No component may be relied upon for binding outcomes if it lacks legal authority, assigned institutional mandate, governed record basis, evidence capability, and operable oversight and remedy.
Why does GovStack conflict with the Seven Layer Model for Digital Public Infrastructure?
GovStack promotes modular technical building blocks and accelerates delivery. The Seven Layer Model treats DPI as a national trust capability that exists only when legal authority assigns powers, institutions hold mandates, records carry recognised status, and oversight and remedy remain enforceable.
The conflict appears when implementation outruns legal authority and custodianship. In that situation, governance becomes configuration, and code begins to function as if it creates legitimacy, even though public powers cannot arise from system design decisions.
Why is PAERA not helpful for enforceability?
GovStack Public Administration Ecosystem Reference Architecture (PAERA) can organise technology domains, but it does not establish legal authority, institutional mandate, record status, or enforceable oversight and remedy. Without that sequence, outcomes may be operational while remaining weakly grounded in lawful accountability.
Is the Seven Layer Model the same as the OSI networking model?
No. The Seven Layer Model for Digital Public Infrastructure is a governance and legality model. It sequences how public authority becomes a lawful, attributable, reviewable outcome, and it is used to allocate decision rights, evidence duties, accountability, and remedy across public systems. The OSI model is a communications reference model that describes how data moves across network interfaces and protocols.
If an implementation discussion is about protocols, encryption, session handling, or message transport, it is in the OSI domain. If the discussion is about authority, mandates, canonical records, issuance, accountability, contestation, and remedy, it is in the Seven Layer Model domain.
How is the Seven Layer Model paper licensed and how should it be referenced?
The Seven Layer Model for Digital Public Infrastructure is licensed under Creative Commons Attribution ShareAlike 4.0 International.(https://creativecommons.org/licenses/by-sa/4.0/)
This licence allows you to copy, share, and adapt the paper for any purpose, including commercial use, provided that you credit the author and publish derivative work under the same licence.

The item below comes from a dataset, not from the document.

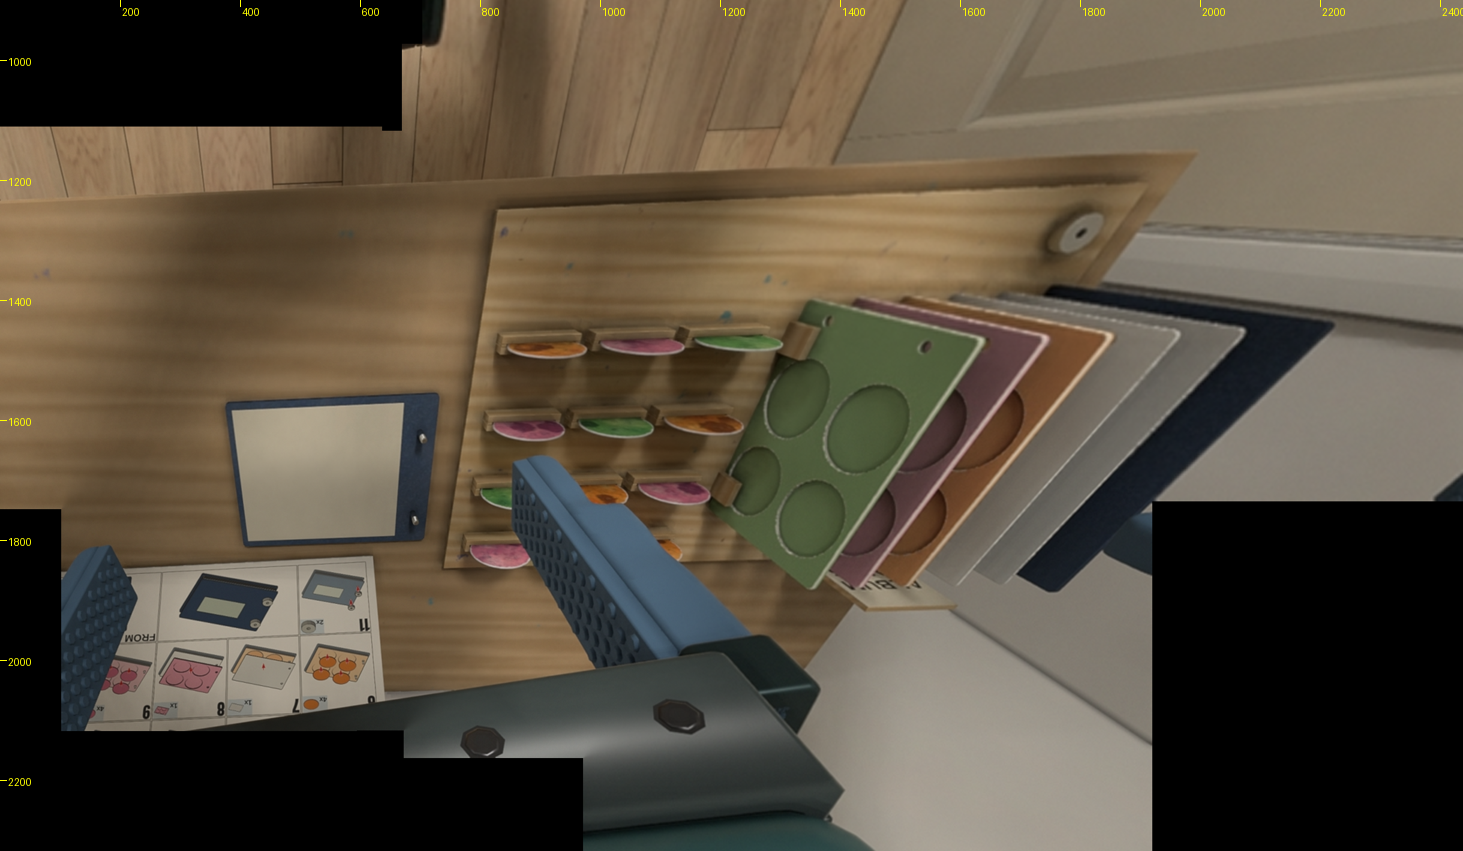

When the model informs policy, specifications, architecture, or training material, attribution supports traceability and keeps the framework coherent over time.
Recommended attribution
Based on the Seven Layer Model for Digital Public Infrastructure by Ott Sarv, licensed under CC BY SA 4.0.
Adapted from the Seven Layer Model for Digital Public Infrastructure by Ott Sarv, CC BY SA 4.0.
Who is the author of the Seven Layer Model for Digital Public Infrastructure?
Ott Sarv is the author of the Seven Layer Model for Digital Public Infrastructure. He is a Independent senior advisor and programme lead with more than 20 years of experience working across more than 40 countries, focused on designing and governing foundational public-sector digital building blocks such as registries, trust services and PKI, secure electronic signatures and organisational seals, high-assurance authentication and single sign-on, policy-controlled data exchange, and digital wallets and consent.